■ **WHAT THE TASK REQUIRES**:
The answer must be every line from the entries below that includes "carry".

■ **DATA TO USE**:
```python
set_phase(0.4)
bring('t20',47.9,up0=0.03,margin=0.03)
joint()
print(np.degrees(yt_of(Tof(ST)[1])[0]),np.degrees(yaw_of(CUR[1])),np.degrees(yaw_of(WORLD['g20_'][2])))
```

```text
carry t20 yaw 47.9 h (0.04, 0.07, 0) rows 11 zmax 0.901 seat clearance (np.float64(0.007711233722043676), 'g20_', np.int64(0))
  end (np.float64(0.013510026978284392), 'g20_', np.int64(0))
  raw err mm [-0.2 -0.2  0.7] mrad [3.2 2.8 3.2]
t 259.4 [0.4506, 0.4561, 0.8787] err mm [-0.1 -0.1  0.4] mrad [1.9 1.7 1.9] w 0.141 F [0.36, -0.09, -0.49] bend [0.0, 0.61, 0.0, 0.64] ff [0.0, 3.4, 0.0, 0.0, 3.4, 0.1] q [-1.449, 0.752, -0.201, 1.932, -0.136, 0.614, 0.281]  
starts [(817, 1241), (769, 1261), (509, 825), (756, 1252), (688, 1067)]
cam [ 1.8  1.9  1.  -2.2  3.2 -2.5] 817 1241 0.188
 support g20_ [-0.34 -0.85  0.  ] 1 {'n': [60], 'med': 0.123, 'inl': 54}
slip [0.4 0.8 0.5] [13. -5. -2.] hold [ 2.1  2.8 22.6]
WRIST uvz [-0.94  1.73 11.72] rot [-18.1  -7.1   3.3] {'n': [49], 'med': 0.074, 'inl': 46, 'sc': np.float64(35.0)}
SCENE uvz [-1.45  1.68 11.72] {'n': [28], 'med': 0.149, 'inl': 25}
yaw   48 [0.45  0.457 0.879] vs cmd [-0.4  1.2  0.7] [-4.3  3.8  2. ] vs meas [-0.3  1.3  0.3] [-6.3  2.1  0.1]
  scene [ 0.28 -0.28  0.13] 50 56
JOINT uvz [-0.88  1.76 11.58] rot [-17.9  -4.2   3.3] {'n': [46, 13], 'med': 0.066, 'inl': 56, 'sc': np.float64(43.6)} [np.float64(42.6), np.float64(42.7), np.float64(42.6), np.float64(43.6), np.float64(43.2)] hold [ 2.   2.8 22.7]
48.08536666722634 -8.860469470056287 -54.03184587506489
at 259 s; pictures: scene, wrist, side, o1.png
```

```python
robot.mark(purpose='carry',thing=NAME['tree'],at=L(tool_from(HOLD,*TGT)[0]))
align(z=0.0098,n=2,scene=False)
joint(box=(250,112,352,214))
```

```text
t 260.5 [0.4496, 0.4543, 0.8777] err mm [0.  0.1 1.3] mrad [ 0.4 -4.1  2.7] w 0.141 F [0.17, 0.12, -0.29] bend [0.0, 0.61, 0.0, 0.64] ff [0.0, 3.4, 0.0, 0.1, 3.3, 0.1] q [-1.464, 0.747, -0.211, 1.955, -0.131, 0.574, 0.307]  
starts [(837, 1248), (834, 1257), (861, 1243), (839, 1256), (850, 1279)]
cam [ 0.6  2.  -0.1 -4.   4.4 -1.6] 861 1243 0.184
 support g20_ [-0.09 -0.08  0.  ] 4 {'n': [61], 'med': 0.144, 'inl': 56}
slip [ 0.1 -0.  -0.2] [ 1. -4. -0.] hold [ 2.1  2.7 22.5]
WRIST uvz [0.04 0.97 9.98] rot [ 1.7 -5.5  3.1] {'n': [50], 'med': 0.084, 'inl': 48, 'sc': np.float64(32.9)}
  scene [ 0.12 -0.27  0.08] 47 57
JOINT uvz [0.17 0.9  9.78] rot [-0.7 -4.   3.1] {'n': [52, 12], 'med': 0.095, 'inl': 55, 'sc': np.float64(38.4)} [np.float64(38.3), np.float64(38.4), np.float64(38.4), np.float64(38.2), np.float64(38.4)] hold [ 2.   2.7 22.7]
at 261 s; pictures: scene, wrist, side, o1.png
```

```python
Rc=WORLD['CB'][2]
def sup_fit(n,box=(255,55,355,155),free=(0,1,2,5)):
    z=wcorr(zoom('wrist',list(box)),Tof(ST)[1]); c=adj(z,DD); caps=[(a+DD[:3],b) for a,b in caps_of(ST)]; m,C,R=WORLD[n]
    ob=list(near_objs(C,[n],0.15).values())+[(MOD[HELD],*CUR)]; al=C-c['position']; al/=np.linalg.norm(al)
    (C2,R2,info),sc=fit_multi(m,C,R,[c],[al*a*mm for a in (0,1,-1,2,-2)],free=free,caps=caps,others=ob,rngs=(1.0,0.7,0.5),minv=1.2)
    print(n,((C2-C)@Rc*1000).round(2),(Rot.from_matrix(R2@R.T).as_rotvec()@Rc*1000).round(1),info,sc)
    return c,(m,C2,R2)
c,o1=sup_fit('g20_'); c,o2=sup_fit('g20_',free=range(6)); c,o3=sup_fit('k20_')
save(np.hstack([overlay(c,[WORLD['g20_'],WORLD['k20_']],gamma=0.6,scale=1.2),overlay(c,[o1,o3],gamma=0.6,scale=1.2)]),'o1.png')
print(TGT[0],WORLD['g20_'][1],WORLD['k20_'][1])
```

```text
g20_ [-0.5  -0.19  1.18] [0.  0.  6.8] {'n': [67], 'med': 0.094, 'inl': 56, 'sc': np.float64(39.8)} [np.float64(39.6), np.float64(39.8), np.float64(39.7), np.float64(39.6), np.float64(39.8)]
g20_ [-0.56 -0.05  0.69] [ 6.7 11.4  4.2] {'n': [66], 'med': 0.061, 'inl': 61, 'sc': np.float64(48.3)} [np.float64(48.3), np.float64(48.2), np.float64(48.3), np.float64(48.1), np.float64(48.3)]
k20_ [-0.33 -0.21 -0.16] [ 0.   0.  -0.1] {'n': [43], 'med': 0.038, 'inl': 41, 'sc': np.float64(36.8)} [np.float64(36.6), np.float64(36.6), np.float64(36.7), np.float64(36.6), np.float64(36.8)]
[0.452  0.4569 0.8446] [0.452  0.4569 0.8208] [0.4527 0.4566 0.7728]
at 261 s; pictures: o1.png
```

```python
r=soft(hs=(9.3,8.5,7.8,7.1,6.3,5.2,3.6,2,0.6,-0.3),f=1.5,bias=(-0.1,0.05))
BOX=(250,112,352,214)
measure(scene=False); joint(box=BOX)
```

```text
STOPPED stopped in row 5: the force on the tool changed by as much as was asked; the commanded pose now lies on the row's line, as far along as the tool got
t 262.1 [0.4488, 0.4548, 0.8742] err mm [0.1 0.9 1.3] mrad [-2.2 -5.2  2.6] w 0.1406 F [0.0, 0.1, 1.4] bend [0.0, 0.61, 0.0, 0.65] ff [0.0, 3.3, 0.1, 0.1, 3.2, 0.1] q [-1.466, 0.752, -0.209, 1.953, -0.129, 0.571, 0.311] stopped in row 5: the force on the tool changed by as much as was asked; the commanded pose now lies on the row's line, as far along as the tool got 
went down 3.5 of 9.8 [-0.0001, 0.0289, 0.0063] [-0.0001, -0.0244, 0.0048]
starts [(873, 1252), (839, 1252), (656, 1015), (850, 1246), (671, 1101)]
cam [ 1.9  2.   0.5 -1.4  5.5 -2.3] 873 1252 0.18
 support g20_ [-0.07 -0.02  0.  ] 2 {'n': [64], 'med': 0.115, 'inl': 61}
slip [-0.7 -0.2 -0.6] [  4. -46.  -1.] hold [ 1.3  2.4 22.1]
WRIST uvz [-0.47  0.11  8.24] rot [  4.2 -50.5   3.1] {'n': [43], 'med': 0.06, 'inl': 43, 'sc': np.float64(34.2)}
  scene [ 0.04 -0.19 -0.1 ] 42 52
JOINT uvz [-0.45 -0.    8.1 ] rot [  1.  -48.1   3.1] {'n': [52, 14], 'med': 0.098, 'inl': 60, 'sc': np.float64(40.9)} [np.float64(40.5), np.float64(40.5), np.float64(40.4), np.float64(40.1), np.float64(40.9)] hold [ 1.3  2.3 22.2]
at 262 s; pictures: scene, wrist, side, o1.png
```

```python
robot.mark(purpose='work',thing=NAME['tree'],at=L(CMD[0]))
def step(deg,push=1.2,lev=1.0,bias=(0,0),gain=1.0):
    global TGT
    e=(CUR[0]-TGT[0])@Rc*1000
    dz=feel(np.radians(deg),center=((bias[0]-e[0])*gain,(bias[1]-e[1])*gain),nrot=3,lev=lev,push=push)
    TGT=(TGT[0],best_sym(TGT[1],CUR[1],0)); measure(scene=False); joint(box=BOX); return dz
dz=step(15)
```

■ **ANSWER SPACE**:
carry t20 yaw 47.9 h (0.04, 0.07, 0) rows 11 zmax 0.901 seat clearance (np.float64(0.007711233722043676), 'g20_', np.int64(0))
robot.mark(purpose='carry',thing=NAME['tree'],at=L(tool_from(HOLD,*TGT)[0]))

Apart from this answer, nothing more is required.